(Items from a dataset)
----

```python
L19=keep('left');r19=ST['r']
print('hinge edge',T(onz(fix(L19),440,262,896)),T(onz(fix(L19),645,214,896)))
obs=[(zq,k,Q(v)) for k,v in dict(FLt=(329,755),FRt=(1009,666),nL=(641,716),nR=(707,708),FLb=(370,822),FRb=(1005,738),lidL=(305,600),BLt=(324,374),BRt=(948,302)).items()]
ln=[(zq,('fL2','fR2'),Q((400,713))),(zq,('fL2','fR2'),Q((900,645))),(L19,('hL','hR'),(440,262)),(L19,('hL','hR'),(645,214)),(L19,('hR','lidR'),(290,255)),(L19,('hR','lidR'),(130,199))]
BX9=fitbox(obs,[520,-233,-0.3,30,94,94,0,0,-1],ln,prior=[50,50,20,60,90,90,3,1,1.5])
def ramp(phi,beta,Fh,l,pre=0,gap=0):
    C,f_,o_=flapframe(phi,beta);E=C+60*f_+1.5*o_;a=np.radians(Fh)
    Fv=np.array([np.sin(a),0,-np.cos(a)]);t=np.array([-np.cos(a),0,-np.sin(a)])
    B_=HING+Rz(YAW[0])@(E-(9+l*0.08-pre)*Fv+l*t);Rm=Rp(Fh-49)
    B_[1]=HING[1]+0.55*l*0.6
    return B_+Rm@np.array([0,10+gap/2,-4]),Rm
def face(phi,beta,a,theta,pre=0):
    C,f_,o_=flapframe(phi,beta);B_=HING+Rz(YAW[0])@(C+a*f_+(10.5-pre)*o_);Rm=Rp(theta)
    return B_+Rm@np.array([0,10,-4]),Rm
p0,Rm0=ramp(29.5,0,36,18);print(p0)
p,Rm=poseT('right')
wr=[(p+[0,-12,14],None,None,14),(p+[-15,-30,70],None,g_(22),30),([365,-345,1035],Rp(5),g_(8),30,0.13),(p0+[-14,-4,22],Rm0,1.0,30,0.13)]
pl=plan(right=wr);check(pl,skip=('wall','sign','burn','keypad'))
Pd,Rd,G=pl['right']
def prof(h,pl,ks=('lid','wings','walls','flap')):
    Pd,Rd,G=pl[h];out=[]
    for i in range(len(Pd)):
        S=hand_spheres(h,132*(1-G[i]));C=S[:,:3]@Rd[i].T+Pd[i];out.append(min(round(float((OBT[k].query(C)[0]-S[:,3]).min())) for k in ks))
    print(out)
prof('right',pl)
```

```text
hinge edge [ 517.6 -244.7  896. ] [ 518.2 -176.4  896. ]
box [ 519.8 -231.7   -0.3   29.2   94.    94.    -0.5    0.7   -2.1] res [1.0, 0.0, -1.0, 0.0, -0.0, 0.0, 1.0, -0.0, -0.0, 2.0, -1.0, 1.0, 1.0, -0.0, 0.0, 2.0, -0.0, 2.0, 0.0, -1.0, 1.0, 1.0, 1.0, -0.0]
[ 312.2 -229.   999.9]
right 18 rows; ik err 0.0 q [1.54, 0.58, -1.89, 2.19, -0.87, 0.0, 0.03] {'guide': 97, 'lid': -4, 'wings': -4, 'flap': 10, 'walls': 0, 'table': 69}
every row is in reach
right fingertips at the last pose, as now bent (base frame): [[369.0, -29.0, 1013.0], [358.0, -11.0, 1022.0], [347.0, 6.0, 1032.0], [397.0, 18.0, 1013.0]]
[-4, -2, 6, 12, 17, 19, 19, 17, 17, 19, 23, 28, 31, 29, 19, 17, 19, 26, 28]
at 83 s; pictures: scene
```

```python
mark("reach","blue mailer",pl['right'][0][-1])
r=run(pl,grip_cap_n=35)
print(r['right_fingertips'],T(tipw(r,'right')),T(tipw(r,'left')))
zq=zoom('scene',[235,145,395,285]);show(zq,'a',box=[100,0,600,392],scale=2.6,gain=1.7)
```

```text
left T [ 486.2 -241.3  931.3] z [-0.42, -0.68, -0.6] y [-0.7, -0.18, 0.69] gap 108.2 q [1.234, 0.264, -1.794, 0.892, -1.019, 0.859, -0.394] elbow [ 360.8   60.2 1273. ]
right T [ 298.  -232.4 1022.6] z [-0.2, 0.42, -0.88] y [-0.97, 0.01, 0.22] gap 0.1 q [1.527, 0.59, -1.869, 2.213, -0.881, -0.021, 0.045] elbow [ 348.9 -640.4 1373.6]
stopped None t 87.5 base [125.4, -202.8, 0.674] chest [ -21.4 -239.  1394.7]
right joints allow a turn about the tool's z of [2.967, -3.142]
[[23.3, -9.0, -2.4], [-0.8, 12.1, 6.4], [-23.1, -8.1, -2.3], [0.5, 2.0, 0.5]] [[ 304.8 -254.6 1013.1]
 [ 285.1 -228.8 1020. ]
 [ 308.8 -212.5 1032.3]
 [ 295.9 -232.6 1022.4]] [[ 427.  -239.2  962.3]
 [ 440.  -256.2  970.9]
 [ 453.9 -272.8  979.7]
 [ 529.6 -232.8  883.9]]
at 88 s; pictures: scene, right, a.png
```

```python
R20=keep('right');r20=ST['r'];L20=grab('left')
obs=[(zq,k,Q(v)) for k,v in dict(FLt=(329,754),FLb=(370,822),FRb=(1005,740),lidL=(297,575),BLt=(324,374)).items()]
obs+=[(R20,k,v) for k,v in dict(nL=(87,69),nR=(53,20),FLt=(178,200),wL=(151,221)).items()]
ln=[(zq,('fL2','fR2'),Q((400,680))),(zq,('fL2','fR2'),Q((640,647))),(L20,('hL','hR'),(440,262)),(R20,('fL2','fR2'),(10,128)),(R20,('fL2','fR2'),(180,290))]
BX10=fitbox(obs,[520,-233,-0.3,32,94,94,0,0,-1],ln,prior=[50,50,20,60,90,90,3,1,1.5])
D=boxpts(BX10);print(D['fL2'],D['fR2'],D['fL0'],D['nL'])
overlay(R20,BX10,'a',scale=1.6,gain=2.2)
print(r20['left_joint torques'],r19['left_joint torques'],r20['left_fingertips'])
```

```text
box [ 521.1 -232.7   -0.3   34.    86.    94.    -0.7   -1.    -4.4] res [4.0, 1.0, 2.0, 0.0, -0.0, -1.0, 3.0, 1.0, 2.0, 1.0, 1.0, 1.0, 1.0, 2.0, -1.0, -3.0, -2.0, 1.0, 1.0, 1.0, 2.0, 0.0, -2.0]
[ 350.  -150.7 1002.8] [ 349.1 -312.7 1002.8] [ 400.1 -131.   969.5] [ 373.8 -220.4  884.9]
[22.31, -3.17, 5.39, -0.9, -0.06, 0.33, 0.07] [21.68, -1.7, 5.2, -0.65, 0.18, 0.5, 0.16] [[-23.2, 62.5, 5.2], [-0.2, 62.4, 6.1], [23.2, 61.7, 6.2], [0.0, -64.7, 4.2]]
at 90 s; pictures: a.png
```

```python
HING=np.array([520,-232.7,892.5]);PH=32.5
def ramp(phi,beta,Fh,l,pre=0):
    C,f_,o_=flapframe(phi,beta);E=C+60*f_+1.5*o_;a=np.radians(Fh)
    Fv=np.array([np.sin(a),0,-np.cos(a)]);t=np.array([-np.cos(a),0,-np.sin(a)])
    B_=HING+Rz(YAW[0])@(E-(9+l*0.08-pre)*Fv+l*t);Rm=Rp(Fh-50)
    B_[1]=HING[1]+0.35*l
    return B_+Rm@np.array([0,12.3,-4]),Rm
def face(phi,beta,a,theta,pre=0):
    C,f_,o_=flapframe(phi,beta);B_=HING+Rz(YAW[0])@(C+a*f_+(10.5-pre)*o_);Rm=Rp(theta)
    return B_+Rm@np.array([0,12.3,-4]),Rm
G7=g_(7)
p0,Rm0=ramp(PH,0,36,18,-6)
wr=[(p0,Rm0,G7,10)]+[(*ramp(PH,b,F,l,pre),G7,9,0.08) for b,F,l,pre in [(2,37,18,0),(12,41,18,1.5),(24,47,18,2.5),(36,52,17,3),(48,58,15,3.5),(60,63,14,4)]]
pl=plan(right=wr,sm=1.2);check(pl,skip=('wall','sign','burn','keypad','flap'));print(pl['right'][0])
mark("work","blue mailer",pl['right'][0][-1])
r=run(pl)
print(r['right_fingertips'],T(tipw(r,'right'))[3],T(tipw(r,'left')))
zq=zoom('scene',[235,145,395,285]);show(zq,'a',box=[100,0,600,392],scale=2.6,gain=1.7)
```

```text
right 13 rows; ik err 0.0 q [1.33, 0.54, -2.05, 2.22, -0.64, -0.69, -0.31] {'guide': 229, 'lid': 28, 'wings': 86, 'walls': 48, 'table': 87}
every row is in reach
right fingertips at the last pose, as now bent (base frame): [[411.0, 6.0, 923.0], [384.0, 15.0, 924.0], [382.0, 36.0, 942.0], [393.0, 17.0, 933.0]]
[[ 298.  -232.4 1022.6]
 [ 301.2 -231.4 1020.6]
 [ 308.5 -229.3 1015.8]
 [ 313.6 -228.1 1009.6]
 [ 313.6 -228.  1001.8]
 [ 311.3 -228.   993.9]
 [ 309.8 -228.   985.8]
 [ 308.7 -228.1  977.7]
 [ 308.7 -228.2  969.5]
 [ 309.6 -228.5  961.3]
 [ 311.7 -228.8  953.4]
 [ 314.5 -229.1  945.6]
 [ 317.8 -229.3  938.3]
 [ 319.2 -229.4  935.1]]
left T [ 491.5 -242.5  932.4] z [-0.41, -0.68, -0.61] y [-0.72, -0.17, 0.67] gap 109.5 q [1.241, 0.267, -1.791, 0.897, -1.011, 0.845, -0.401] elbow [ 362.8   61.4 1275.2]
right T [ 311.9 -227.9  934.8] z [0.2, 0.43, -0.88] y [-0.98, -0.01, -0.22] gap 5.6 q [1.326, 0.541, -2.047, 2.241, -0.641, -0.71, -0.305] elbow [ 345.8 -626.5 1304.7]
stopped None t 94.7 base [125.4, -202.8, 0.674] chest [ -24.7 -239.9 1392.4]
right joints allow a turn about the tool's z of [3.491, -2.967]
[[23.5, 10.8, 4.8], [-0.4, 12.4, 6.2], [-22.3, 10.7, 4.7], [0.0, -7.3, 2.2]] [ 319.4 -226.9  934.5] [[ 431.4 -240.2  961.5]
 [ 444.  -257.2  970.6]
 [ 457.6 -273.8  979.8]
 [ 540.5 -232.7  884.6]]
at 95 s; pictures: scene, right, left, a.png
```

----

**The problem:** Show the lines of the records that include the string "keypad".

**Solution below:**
pl=plan(right=wr);check(pl,skip=('wall','sign','burn','keypad'))
pl=plan(right=wr,sm=1.2);check(pl,skip=('wall','sign','burn','keypad','flap'));print(pl['right'][0])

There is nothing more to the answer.